Костер горел несколько часов. Когда небо стало светлеть, а ветер донес до оглохшей Марфы звуки чужих голосов, она потушила костер, а то, что не успело сгореть, порвала.

Ранним утром, выйдя из дому на службу, среди запахов нового дня Камилла услышала тонкий пронзительный дух несчастья. Он подползал с противоположной стороны дома запахом гари.

Кинувшись на задворки, она застыла. Серая, беленая в прошлом году стена стала черной, а на месте старого дивана была теперь аккуратно, словно очерченная по линейке, невысокая горстка серого пепла, из которого зловеще и угрюмо торчали четыре почерневшие пружины. Стена вяло дымилась…

Вбежав в дом, женщина обнаружила, что они одной из дочерей нет дома.

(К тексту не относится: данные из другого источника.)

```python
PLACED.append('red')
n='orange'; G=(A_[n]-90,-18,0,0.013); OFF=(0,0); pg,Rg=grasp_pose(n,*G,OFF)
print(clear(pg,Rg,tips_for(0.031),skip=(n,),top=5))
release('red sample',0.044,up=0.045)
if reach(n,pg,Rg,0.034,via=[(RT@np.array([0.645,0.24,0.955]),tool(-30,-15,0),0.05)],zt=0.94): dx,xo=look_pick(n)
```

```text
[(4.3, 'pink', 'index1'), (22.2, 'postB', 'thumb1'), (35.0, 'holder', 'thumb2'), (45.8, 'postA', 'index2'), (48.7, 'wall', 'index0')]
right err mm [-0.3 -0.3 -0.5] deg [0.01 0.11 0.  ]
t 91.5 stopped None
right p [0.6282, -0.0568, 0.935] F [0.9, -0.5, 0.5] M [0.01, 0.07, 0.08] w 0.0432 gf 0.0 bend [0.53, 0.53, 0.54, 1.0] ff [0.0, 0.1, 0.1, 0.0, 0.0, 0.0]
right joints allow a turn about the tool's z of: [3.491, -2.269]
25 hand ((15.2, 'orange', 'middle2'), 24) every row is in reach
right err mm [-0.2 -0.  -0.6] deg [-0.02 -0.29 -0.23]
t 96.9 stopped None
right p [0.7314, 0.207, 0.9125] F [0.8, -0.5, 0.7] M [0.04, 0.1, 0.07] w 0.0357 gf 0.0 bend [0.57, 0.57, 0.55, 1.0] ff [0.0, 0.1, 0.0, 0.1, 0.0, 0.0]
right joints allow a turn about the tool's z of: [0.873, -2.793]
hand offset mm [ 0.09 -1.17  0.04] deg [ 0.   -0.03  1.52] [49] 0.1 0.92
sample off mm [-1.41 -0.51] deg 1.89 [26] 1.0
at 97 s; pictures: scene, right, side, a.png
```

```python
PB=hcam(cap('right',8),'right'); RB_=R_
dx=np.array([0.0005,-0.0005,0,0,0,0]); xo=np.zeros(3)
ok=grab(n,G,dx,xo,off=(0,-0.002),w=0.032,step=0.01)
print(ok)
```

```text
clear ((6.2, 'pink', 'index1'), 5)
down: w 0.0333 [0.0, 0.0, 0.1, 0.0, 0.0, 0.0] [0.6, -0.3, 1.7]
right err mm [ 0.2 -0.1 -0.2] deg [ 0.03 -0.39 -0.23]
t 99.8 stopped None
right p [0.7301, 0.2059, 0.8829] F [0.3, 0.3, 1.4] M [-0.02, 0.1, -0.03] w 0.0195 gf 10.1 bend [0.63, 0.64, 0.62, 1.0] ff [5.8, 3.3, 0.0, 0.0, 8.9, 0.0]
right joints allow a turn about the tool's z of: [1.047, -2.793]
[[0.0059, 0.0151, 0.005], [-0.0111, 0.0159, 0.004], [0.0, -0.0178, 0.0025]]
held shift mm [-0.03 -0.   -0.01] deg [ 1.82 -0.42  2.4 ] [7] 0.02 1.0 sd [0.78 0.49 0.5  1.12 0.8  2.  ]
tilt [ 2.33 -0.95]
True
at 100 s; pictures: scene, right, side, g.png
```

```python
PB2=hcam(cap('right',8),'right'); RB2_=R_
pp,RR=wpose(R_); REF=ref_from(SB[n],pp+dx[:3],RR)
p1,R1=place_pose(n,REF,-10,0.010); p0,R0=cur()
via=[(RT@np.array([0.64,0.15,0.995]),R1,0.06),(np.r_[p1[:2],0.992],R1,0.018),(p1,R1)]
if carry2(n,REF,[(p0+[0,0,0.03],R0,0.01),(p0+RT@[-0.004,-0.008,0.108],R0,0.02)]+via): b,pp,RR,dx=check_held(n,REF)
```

Тогда она сама стала таскать ведра и заливать тлеющую стену, прилегавшую к её спальне. Когда работа была закончена, Камилла разразилась рыданиями, изливая страх за всех и одиночество, благодарность за чудо и разочарование. Когда поток иссяк, заметила в пепелище ночного костра недоеденные пламенем белесые клочки бумаги.

Камилла собрала каждый лоскуток и мизерными шагами подошла к разгадке. Вот что удалось собрать:

Вечер закружился черной птицей

над моей больною головою.

ни лечиться, ни напиться, ни забыться:

обручились мы вчера с моей тоскою.

Зачехлили шпаги, обнажили души,

Выпили по браге.

Вымылись под душем.

Расстелили скатерть.

Постелили ложе.

Спите мирно, люди,

вас не потревожим…

Утра не настало – заигрались с милой.

перепутал с ложем я свою могилу…

Камилла сидела, глядя в одну точку, и чертяка из подворотни периферийного зрения открыл ей тайну, потерянную памятью.

Собравшись с силами, расчертив безмолвие пространства черно-белыми «за» и «против», истоптав половину подошвы в метании из угла в угол, она приняла мучительное решение: если дочь сломается и решит вернуться к бывшему, она пойдет на всё, даже на крайние меры.